The formal basis for such cooperation is being laid. All eight nations of South Asia are now coming together through a new regional project, supported by the World Bank and its partners to fund innovative ways to prevent, collect, and upcycle plastic waste into global supply chains . The project also supports research and innovation grants to find and support alternatives to plastic.

The Plastic-free Rivers and Seas for South Asia project aims to help build a circular economy for plastic that will stop plastic waste from leaking into the environment. The Indian Ocean Rim Association, whose two dozen member states stretch from Australia to South Africa and north to Iran and the United Arab Emirates, are watching the project and may expand it across the Indian Ocean.

Indian Ocean - February 20 2018 : Cargo vessel at sea
As the world’s economic growth engine pivots toward the Indo-Pacific, activity in the Indian Ocean increases. Photo: Ungureanu Catalina Oana / Shutterstock.com

Some of the busiest sea lanes in the world cross the Indian Ocean and its rich marine life.  Under its surface lie state-of-the-art global communications technology.
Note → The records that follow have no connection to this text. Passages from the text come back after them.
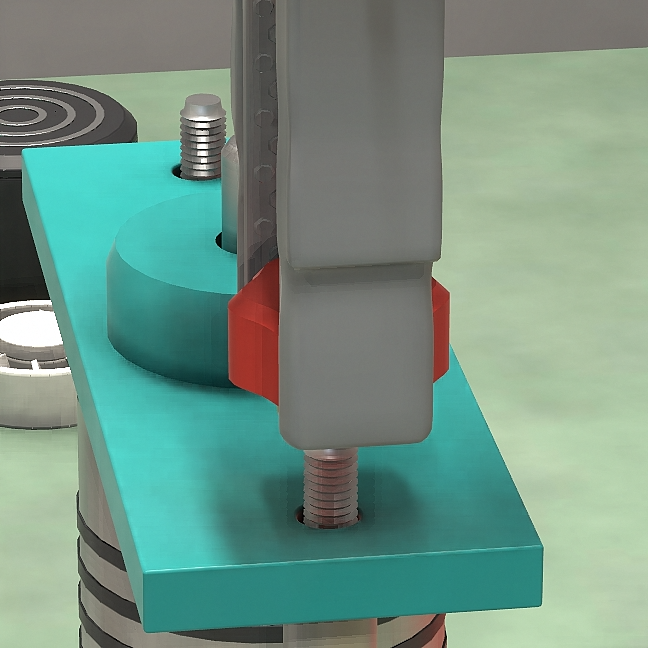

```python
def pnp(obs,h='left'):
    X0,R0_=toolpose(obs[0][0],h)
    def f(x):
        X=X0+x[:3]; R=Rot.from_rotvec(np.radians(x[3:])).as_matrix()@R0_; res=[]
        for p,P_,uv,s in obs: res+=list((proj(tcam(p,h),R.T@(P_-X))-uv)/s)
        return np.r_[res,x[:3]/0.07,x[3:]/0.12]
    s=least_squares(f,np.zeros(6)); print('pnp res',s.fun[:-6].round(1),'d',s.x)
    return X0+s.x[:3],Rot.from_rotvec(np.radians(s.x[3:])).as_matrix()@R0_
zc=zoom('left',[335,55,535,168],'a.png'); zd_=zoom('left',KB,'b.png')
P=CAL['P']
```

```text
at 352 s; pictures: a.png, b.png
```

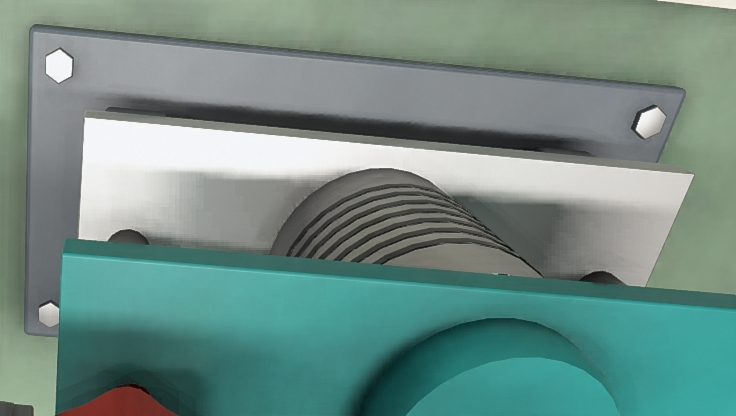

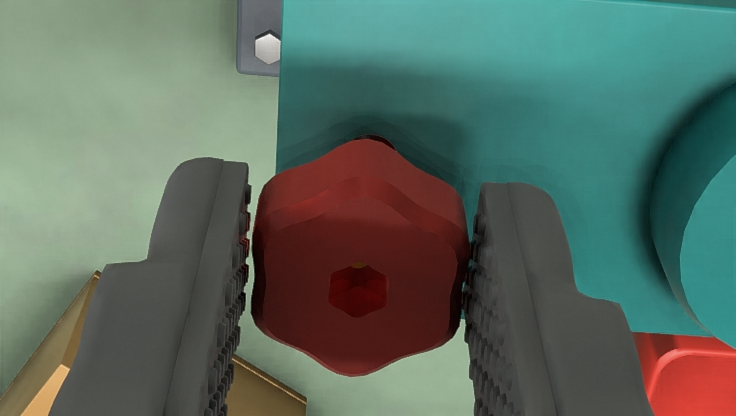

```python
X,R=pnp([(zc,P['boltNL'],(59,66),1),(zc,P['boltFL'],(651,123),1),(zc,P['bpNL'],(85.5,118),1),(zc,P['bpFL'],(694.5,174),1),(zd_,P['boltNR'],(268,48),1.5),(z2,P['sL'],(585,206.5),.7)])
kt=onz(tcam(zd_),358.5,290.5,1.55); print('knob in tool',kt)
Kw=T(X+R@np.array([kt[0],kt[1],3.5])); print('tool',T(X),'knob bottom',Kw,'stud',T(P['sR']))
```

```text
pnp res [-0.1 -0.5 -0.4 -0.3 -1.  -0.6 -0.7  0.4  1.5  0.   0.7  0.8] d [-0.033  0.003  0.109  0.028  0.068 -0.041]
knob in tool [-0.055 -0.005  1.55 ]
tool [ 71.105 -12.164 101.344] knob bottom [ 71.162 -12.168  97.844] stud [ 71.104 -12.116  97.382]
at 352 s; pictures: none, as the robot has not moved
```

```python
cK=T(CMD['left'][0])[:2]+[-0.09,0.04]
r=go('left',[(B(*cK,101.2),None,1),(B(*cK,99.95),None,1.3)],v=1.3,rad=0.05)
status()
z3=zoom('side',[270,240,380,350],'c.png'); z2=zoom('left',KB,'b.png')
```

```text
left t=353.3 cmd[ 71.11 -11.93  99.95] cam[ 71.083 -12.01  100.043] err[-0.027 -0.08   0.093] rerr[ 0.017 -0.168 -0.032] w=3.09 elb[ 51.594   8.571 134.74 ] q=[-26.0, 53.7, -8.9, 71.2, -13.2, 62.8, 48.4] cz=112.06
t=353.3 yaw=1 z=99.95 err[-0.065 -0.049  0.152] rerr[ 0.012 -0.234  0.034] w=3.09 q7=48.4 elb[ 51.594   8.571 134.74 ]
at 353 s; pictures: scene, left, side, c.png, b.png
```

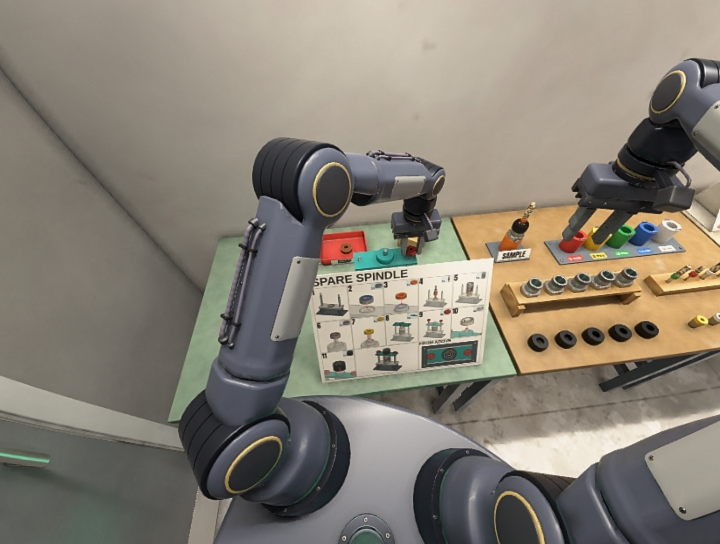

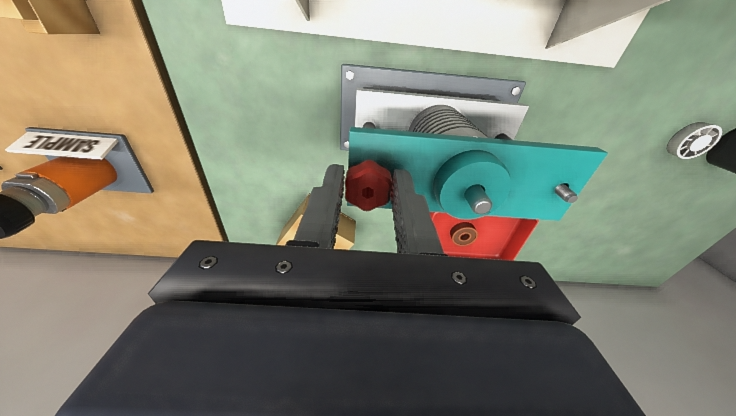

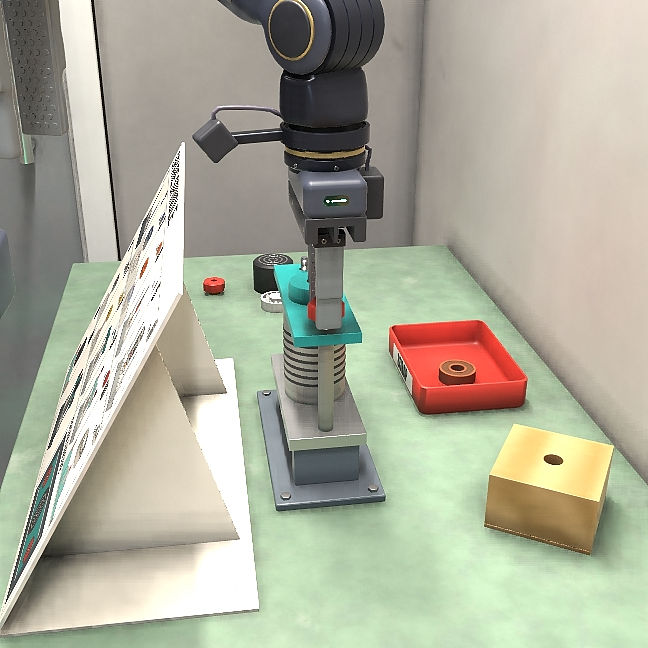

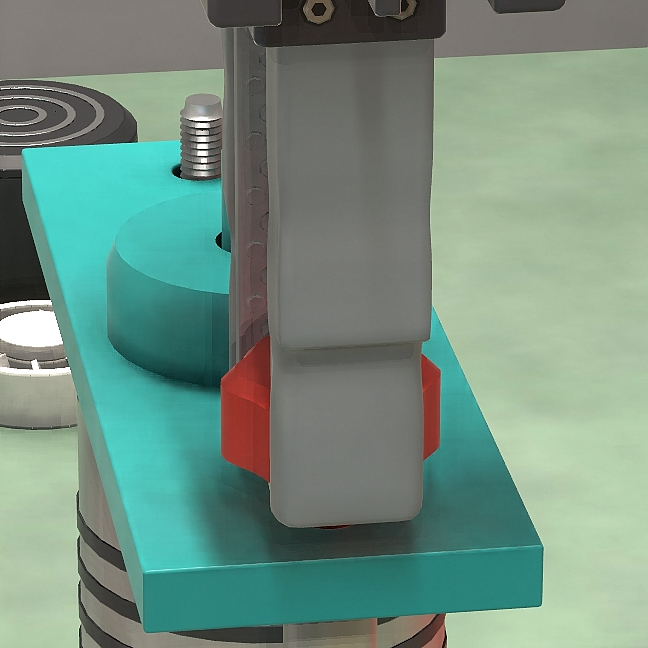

As the world’s economic growth engine pivots toward the Indo-Pacific, activity in the Indian Ocean increases. This growth must be managed in harmony with nature  and in tranquility, to ensure optimum and shared benefits, and prosperity for all.

For this purpose, it is essential for South Asian nations to work toward evolving a system where all communities that use the Indian Ocean pursue their aspirations and competing claims in accordance with international law, regional conventions, and age-old traditions.

A system with greater cooperation among states, and with differential treatment for resource and technical capacity asymmetries is needed for tackling natural disasters, promoting maritime security, and keeping sea lanes open and safe . This system should also enhance economic connectivity within South Asia and facilitate access to markets in the region and beyond, delivering goods and services at faster speeds, greater volumes, and lower costs.

Rissos dolphin (Grampus griseus) entangles in fishing line and plastic bags, Indian Ocean
The Indian Ocean needs better overall management including protecting the marine environment and pollution control.

Without doubt, the Indian Ocean needs better overall management which, among other measures, requires:

  • Protecting the marine environment and pollution control;
  • Managing illegal, unreported, and unregulated fishing;
  • Protecting fish and other resources in exclusive economic zones claimed by governments in coastal waters;
  • Combating trafficking of humans, drugs, and arms;
  • Combating piracy and marine terrorism;
  • Safeguarding energy supply chains at maritime choke points;
  • Managing port security and ensuring secure cargo loading;
  • Promoting ocean-based tourism and leisure activities with a connected regulatory framework for safety in territorial waters and the high seas;
  • Ensuring that Indian Ocean sea lanes, which carry much of the world’s cargo, including petroleum, are safe and secure; and
  • Ensuring the safety of fiber optic cables on the ocean floor that transmit internet traffic, including financial transactions, e-mail, and phone calls.

Working in partnership with countries and sharing information, expertise, and best practices is essential as no single country can meet these maritime challenges on its own. Disputes must be settled within a rules-based system that follows international norms and transparent practices.